Rozdział 8

153 11 2
                                    

Dzisiaj, kiedy się obudziłem, moją pierwszą myślą była Lily. A właściwie jej brak. "Byliśmy razem" przez dwa lata i pewnie powinno mi być z tego powodu przykro ale nie jest. Jedząc śniadanie, przeniosłem swój wzrok z płatków na godzinę. Zegar wskazywał 12:17... ciekawe kiedy przyjdą? Dokończyłem posiłek i zabrałem Luke'a na spacer. Kiedy skręcaliśmy w pierwszą alejkę po prawej, usłyszeliśmy szelest. Wziąłem Luke'a na ręce by wrazie czego łatwiej nam się płynęło podczas ucieczki (gdyby to coś, co szeleściło, było zagrożeniem). Przepłynęliśmy dwa metry i spojrzałem w miejsce, skąd dochodził dźwięk. Przy koszu na śmieci była Lily. Wśród odpadów szukała czegoś, co wydawało się być dla niej bardzo ważne. Spojrzała na mnie wystraszonymi, zakrwawionymi oczyma. Potrząsnąłem głową i zacisnąłem powieki. To nie może być Lily! Pokręciłem głową i szybko odpłynąłem. Kiedy byłem już na końcu alejki, usłyszałem jej krzyk.
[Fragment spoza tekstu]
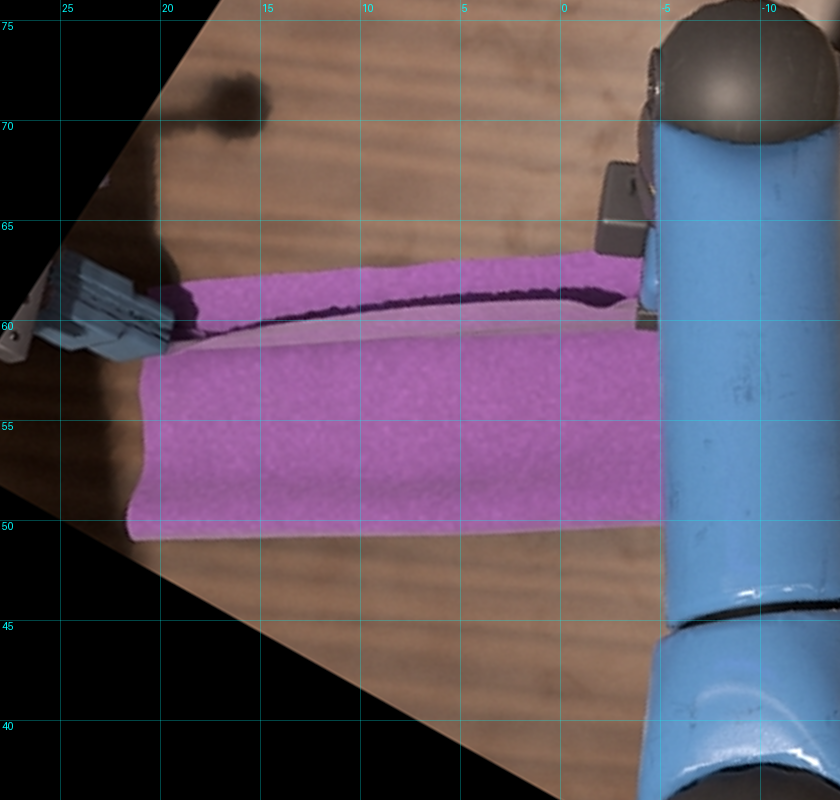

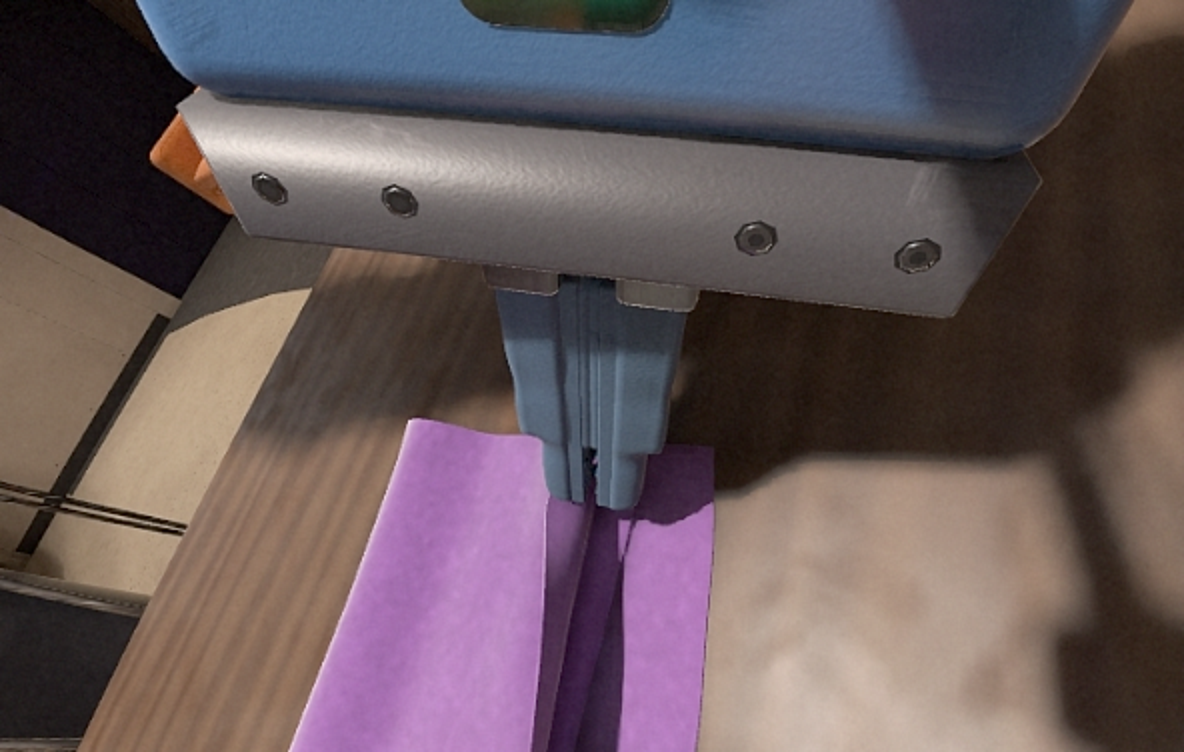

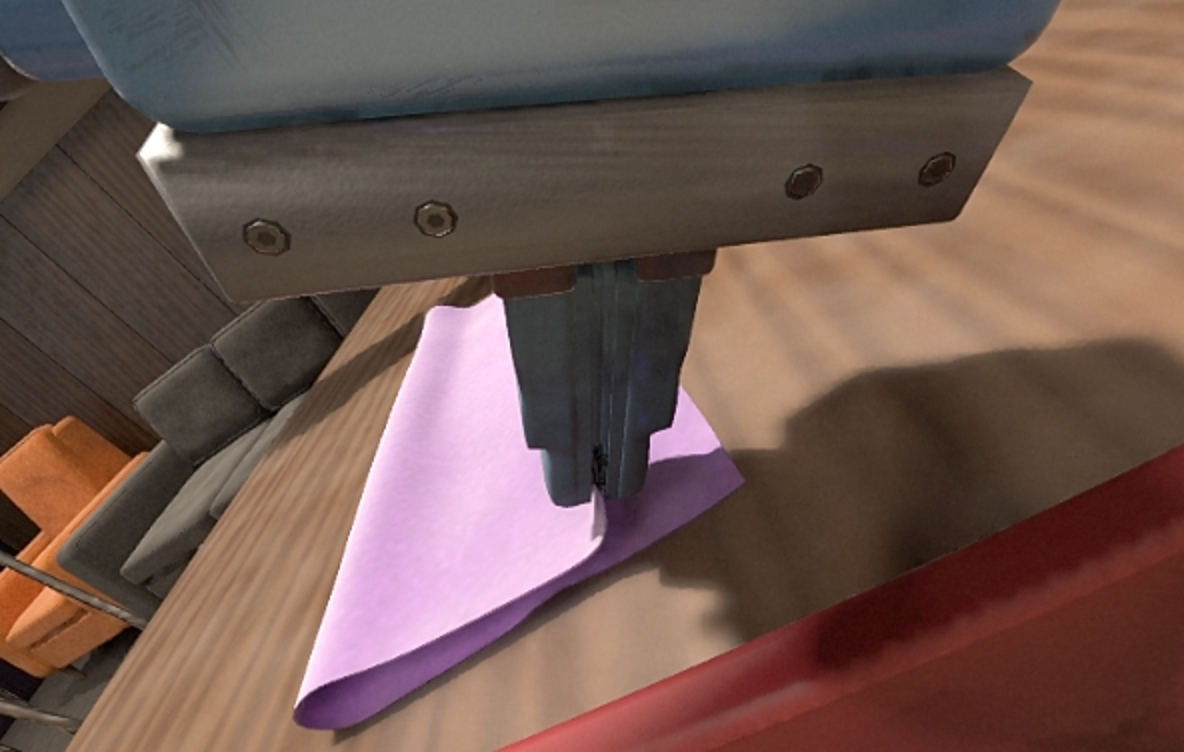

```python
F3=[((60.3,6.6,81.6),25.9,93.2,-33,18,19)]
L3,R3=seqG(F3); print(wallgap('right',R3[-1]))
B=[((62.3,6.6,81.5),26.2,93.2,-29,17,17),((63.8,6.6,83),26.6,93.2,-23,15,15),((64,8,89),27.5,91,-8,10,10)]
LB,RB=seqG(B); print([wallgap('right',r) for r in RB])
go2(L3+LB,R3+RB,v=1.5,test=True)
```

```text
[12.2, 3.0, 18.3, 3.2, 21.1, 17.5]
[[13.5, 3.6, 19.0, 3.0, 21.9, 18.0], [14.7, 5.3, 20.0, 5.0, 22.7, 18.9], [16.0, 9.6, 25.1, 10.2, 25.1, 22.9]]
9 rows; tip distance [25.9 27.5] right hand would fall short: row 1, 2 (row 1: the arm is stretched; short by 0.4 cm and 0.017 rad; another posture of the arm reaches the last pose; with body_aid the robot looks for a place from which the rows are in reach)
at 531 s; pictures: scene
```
- Ty mi to zrobiłeś! Ty! - krzyczała. Wzruszyłem ramionami w odpowiedzi i płynęliśmy dalej. Spuściłem Luke'a ze smyczy, kiedy już znaleźliśmy się na polu glonów. Pozwoliłem mu sobie popływać a ja sam usiadłem na ławce. Sprawdziłem godzinę... zegar na środku pola pokazywał, że jest 14:29. Nie wiem po co mi ona była, ale od wczoraj odczuwałem potrzebę jej sprawdzania. Od wczoraj również czuję nieprzyjemne kłucie gdzieś w środku. Pewnie powinienem pójść z tym do lekarza bo wydaje się być sprawą, której raczej nie mogę przemilczeć. Spojrzałem na swoje dłonie. Rozprostowałem jedną, potem zgiąłem ją w pięść i tak w kółko. Doszedłem do wniosku, że moje palce są krzywe. Jezu, nie. Stop. Nie jestem gejem. Nie mogę tak mówić ale to jest silniejsze ode mnie. Nieważne. Spojrzałem na pole w poszukiwaniu Luke'a. Nigdzie go nie widziałem. Wstałem z ławki i popłynąłem na pole w poszukiwaniu jego. Nie mogłem go odnaleść. Jasna cholera, czy moje życzenie do spadającej gwiazdy właśnie się spełniło? Ale czemu akurat w momencie, w którym to ja byłem za niego odpowiedzialny? Szukałem go przez pół godziny. Nigdzie go nie było. Zirytowany postanowiłem wrócić do domu. Pewnie niedługo się znajdzie, już raz go przecież też zgubiłem. 

Kiedy wróciłem do domu od razu skierowałem się do mojego pokoju, ponieważ, kiedy wracałem, przypomniało mi się, że wczoraj schowałem do kieszeni spodni karteczkę. Właśnie brałem spodnie, kiedy kątem oka zauważyłem jakiś napis. Odwróciłem się w  jego kierunku by móc go przeczytać. 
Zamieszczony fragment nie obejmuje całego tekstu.